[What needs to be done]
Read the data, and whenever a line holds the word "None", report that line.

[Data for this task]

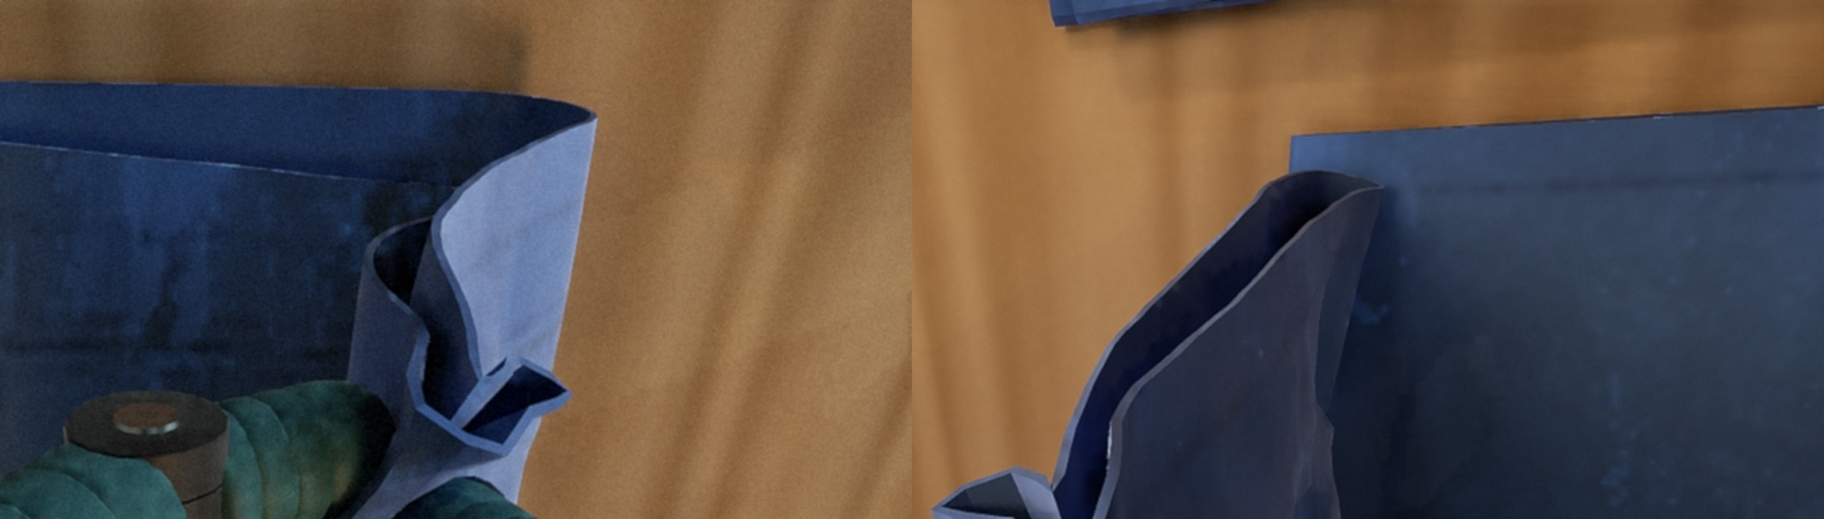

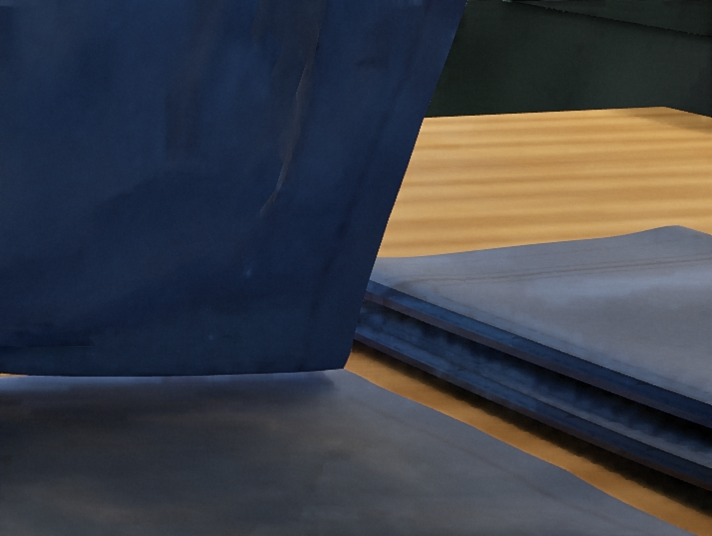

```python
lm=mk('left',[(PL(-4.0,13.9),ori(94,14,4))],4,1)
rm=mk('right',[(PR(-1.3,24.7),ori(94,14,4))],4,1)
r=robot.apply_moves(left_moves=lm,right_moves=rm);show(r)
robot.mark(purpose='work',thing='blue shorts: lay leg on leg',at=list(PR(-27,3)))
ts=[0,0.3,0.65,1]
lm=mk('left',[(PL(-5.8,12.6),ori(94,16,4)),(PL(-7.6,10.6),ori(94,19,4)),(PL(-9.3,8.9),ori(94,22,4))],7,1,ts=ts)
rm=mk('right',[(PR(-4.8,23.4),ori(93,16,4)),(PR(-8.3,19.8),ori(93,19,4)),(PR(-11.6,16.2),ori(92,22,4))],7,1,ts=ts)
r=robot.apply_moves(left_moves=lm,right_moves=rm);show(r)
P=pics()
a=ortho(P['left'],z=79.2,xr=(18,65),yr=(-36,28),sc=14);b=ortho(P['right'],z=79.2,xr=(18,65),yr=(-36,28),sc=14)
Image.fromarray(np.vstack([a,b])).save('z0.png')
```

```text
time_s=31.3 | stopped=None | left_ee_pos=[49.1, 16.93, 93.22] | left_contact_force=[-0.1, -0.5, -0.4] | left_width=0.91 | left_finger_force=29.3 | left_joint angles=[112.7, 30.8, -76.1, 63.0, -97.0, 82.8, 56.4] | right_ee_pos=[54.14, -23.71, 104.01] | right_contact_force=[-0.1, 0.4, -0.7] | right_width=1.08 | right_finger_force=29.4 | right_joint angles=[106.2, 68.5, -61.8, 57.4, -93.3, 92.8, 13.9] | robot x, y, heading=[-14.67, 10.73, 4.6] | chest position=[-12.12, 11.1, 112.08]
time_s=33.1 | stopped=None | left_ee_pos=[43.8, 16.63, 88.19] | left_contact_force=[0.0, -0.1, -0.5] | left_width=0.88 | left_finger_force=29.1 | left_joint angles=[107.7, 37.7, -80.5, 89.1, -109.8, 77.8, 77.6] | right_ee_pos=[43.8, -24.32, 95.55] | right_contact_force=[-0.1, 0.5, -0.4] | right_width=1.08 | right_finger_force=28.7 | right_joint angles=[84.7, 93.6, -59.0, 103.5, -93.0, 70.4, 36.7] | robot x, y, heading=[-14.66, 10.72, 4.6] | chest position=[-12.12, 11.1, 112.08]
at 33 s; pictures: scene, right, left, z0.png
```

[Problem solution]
time_s=31.3 | stopped=None | left_ee_pos=[49.1, 16.93, 93.22] | left_contact_force=[-0.1, -0.5, -0.4] | left_width=0.91 | left_finger_force=29.3 | left_joint angles=[112.7, 30.8, -76.1, 63.0, -97.0, 82.8, 56.4] | right_ee_pos=[54.14, -23.71, 104.01] | right_contact_force=[-0.1, 0.4, -0.7] | right_width=1.08 | right_finger_force=29.4 | right_joint angles=[106.2, 68.5, -61.8, 57.4, -93.3, 92.8, 13.9] | robot x, y, heading=[-14.67, 10.73, 4.6] | chest position=[-12.12, 11.1, 112.08]
time_s=33.1 | stopped=None | left_ee_pos=[43.8, 16.63, 88.19] | left_contact_force=[0.0, -0.1, -0.5] | left_width=0.88 | left_finger_force=29.1 | left_joint angles=[107.7, 37.7, -80.5, 89.1, -109.8, 77.8, 77.6] | right_ee_pos=[43.8, -24.32, 95.55] | right_contact_force=[-0.1, 0.5, -0.4] | right_width=1.08 | right_finger_force=28.7 | right_joint angles=[84.7, 93.6, -59.0, 103.5, -93.0, 70.4, 36.7] | robot x, y, heading=[-14.66, 10.72, 4.6] | chest position=[-12.12, 11.1, 112.08]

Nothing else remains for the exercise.